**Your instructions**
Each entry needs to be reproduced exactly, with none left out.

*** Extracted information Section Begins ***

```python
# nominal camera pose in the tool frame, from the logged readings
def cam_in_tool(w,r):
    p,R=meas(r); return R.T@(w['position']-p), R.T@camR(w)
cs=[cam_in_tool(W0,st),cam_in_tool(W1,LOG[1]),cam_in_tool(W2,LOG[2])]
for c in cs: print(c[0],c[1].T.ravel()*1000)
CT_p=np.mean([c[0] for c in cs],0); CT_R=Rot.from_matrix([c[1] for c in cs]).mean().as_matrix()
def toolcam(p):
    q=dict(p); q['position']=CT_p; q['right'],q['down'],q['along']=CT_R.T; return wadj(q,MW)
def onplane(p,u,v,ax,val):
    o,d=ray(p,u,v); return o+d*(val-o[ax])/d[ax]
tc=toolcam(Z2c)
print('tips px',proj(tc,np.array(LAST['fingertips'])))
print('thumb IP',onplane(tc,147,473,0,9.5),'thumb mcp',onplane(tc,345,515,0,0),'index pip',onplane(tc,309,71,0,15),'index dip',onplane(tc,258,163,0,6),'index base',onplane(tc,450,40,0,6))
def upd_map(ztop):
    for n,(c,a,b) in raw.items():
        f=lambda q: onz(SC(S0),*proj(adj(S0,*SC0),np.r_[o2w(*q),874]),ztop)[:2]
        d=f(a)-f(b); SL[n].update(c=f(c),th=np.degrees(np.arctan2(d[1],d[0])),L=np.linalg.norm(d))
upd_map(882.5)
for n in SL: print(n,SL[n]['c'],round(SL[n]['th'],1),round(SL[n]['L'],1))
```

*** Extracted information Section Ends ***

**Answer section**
```python
# nominal camera pose in the tool frame, from the logged readings
def cam_in_tool(w,r):
    p,R=meas(r); return R.T@(w['position']-p), R.T@camR(w)
cs=[cam_in_tool(W0,st),cam_in_tool(W1,LOG[1]),cam_in_tool(W2,LOG[2])]
for c in cs: print(c[0],c[1].T.ravel()*1000)
CT_p=np.mean([c[0] for c in cs],0); CT_R=Rot.from_matrix([c[1] for c in cs]).mean().as_matrix()
def toolcam(p):
    q=dict(p); q['position']=CT_p; q['right'],q['down'],q['along']=CT_R.T; return wadj(q,MW)
def onplane(p,u,v,ax,val):
    o,d=ray(p,u,v); return o+d*(val-o[ax])/d[ax]
tc=toolcam(Z2c)
print('tips px',proj(tc,np.array(LAST['fingertips'])))
print('thumb IP',onplane(tc,147,473,0,9.5),'thumb mcp',onplane(tc,345,515,0,0),'index pip',onplane(tc,309,71,0,15),'index dip',onplane(tc,258,163,0,6),'index base',onplane(tc,450,40,0,6))
def upd_map(ztop):
    for n,(c,a,b) in raw.items():
        f=lambda q: onz(SC(S0),*proj(adj(S0,*SC0),np.r_[o2w(*q),874]),ztop)[:2]
        d=f(a)-f(b); SL[n].update(c=f(c),th=np.degrees(np.arctan2(d[1],d[0])),L=np.linalg.norm(d))
upd_map(882.5)
for n in SL: print(n,SL[n]['c'],round(SL[n]['th'],1),round(SL[n]['L'],1))
```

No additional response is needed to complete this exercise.